Я надулся и повернул голову к стене, но лежать неподвижно на спине было очень неудобно.

–Стоян! Папа придет сюда?

–Придет! Придет! – он уже оставил капельницу в покое и теперь пытался аккуратно завернуть в полотенце круглую грелку со льдом, похожую на детский берет с помпоном.

-А где он сейчас?

–Беседует… наверное… с Натальей Ибрагимовной.

–Так долго? Обо мне?

–Еще чего! О прыще таком! У них один общий конек – наука. Держи лед!

–Какая наука?

–Господи! И была же возможность воспользоваться моментом и зашить тебе рот!

–А разве папа понимает что-нибудь в зубах?

–Что значит "понимает в зубах"? Прямо, как о лошадях! Ты хоть знаешь, в каком отделении лежишь?

–Не-е-е.

–В отделении челюстно-лицевой хирургии. Представляешь, какая здесь требуется ювелирная работа? А Наталья Ибрагимовна была здесь ведущим хирургом.

–Но она же такая маленькая!

–Да, маленькая, зато хирург – большой.

–А наука?

–Что "наука"? У Натальи диссертация о новом методе лечения воспалений, а Роман физиолог. Ну, куда, куда ты лед прикладываешь?!

–Какой новый метод?

–Такой, который только что на носу у тебя лежал.

–Ледяной?

–Лечение холодом. Успокоился?

–Долго они будут это обсуждать?

–Откуда я знаю. У нее в диссертации собрано двадцать определений процесса воспаления. Тут главное, чтобы они на семнадцатом не застряли. Там, где говорится о воспалении как о двигателе эволюции.

–Революции?!

–Все! Молчи! На тебя учение об эволюции не распространяется!

–Ну что ты злишься?! Здесь холодильник рычит, как бульдозер. Я и не расслышал.

–Кстати, когда капельницу уберут, а я уйду, сам будешь брать лед из морозилки. Я тебе свои часы оставлю, жабеныш щекастый.

–И книжку какую-нибудь!

–Еще чего! Об этом пусть отец позаботится. Ты еще телевизор попроси из дома притащить.

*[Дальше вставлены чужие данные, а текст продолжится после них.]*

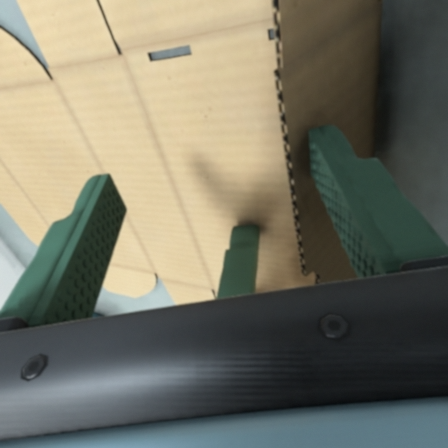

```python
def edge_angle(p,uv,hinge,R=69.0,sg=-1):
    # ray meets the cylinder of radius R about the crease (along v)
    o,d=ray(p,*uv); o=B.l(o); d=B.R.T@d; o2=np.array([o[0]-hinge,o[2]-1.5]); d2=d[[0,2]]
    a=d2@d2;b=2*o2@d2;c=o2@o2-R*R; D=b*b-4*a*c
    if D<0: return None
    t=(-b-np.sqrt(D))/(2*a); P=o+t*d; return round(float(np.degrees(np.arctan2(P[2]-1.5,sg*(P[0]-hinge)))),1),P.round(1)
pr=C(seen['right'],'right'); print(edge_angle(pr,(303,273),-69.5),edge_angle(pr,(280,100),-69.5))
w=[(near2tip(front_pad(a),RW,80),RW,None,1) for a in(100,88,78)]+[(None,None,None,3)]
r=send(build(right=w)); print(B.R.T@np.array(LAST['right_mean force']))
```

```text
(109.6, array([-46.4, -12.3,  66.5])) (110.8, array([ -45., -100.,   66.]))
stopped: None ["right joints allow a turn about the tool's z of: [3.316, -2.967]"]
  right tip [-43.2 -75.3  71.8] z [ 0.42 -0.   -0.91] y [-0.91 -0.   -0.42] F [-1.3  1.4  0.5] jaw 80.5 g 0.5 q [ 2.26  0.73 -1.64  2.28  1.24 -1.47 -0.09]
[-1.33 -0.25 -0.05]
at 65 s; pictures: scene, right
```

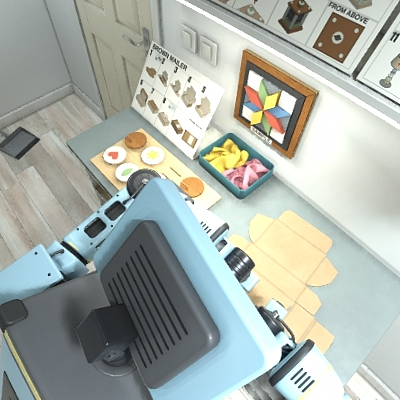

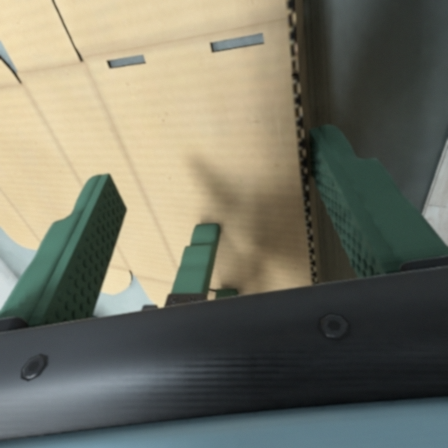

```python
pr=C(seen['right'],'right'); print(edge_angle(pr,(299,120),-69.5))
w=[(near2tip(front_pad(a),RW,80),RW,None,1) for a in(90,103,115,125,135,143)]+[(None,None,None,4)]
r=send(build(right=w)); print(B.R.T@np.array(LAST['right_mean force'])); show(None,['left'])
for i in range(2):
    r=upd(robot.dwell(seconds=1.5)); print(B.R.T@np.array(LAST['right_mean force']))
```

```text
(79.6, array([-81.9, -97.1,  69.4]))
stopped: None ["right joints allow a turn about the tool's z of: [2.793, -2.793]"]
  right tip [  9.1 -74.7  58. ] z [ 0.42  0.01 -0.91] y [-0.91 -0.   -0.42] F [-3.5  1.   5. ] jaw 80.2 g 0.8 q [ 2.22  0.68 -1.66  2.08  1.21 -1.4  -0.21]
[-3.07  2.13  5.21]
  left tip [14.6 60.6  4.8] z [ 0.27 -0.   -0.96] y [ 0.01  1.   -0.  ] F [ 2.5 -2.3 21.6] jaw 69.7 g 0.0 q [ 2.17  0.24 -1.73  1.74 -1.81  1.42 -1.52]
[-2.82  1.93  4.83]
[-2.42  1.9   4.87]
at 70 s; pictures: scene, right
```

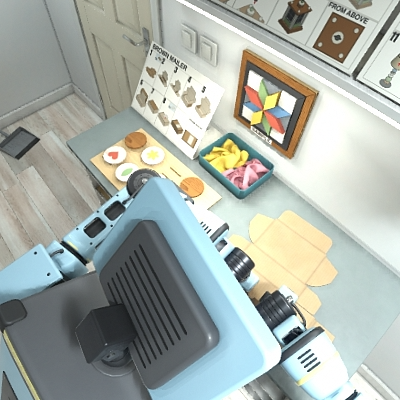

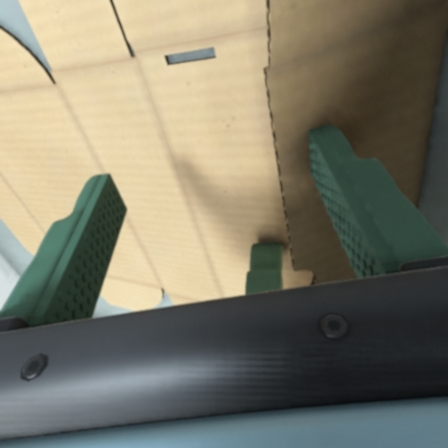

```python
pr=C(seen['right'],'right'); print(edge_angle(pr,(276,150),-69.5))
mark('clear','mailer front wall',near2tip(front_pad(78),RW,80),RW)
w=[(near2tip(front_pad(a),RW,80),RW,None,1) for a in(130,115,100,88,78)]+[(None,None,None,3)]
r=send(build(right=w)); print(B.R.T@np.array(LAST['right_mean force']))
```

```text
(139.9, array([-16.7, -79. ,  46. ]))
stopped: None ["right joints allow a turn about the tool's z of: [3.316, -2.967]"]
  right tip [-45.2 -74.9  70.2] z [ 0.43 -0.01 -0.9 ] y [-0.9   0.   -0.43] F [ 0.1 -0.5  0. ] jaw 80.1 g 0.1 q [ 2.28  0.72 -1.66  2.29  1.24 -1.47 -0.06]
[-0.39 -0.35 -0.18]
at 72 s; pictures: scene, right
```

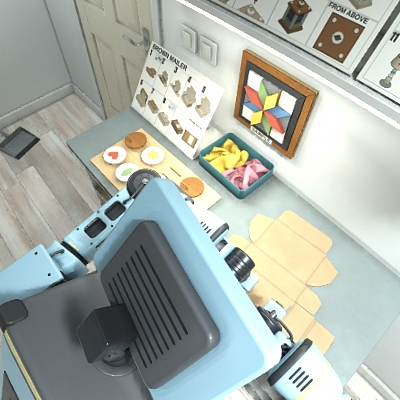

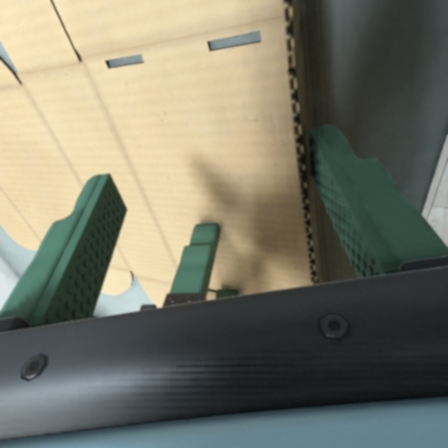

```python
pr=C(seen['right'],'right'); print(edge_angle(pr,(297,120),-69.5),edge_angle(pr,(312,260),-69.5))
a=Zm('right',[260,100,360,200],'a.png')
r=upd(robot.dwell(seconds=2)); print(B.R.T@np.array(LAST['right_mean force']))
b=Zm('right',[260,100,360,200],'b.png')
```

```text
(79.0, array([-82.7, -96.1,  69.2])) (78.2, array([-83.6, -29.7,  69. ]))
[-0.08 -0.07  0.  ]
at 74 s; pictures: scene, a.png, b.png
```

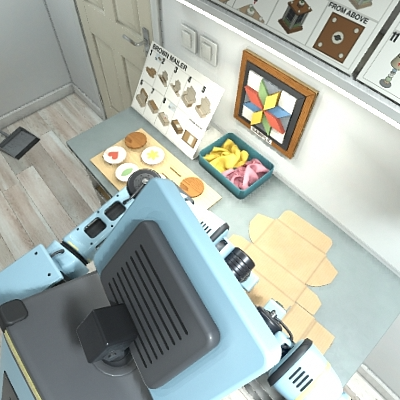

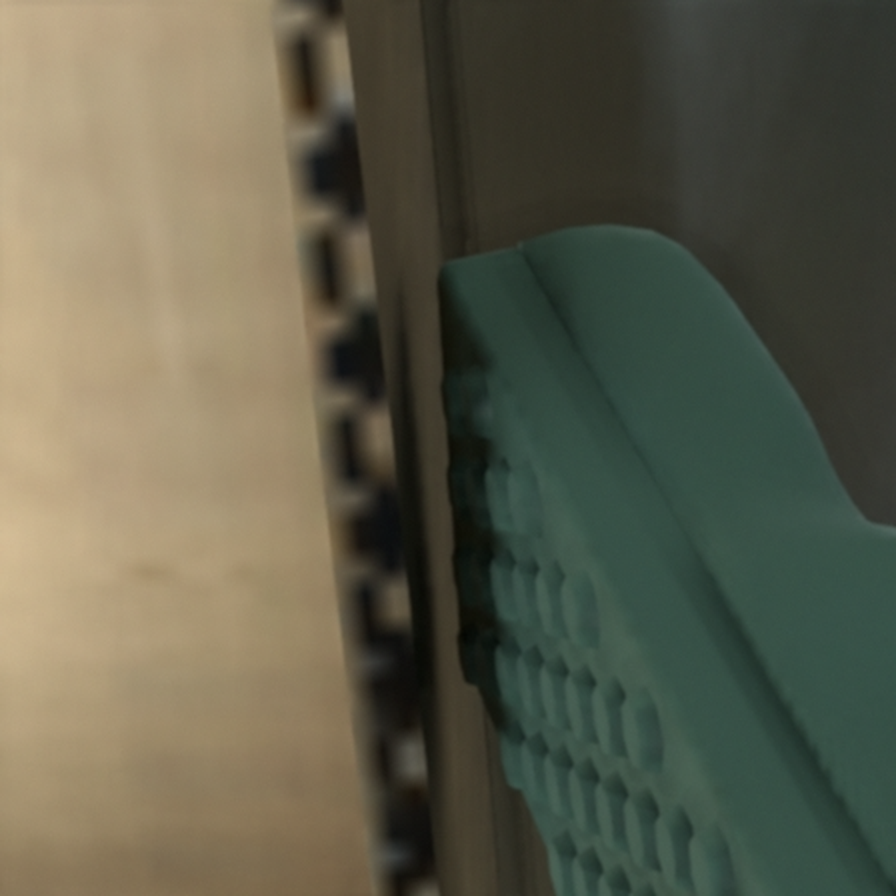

–А тот, что здесь, разве не работает?

–Это приманка, вроде блесны.

–Для кого?

 

–Не-е-т! Сейчас попрошу Оксану вколоть мне димедрол, а то у меня крапивница от твоих вопросов появляется!

Я обиделся и замолчал.

Холодильник выключился, и стало тихо.

Первым нарушил молчание Стойко. Он вытащил иглу из одной бутылки и воткнул ее в другую. Потом приволок к кровати стул, уселся на него и вдруг заявил:

–Нуте-с, Юрий Романович! Самое время снять с вас признательные показания. "Колись", друг мой, как это тебе удалось сломать зуб?

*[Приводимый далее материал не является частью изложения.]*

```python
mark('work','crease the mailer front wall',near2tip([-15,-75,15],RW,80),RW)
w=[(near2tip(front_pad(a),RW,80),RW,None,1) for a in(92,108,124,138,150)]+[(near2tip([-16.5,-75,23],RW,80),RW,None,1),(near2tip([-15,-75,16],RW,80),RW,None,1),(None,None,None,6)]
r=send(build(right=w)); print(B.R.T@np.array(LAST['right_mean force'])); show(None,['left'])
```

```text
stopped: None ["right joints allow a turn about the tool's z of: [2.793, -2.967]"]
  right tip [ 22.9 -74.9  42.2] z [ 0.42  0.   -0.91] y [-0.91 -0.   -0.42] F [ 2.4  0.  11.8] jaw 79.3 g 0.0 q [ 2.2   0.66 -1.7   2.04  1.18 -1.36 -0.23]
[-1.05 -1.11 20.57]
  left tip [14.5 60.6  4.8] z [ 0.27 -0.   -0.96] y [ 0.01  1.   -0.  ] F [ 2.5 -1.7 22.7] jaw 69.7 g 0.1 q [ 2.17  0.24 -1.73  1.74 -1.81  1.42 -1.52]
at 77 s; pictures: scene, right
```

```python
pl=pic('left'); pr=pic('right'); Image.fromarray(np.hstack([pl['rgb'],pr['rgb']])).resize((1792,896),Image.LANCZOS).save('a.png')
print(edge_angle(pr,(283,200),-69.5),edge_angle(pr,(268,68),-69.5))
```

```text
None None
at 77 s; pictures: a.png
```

Я криво улыбнулся. Очень криво.

–Шарфик… – сказал я и тут же почувствовал, что меня мутит.

–Стоян, меня тошнит!

–"Спокойствие, только спокойствие!" Дыши глубоко и медленно. Давай вместе вдо-ох, вы-ы-ыдох…

Он слегка приподнял мне голову и поставил на грудь лоток, похожий на дольку ореха кешью.

–Ну, как?

–Лучше.

–Тебе действительно нехорошо, или ты так уходишь от ответа? Каким это шарфиком ты бредишь?

–Не мучай меня, Стойко! И вообще, имею я право на личную жизнь или нет?

–Зуб даю… имеешь! – засмеялся мой следователь и переставил лоток на тумбочку.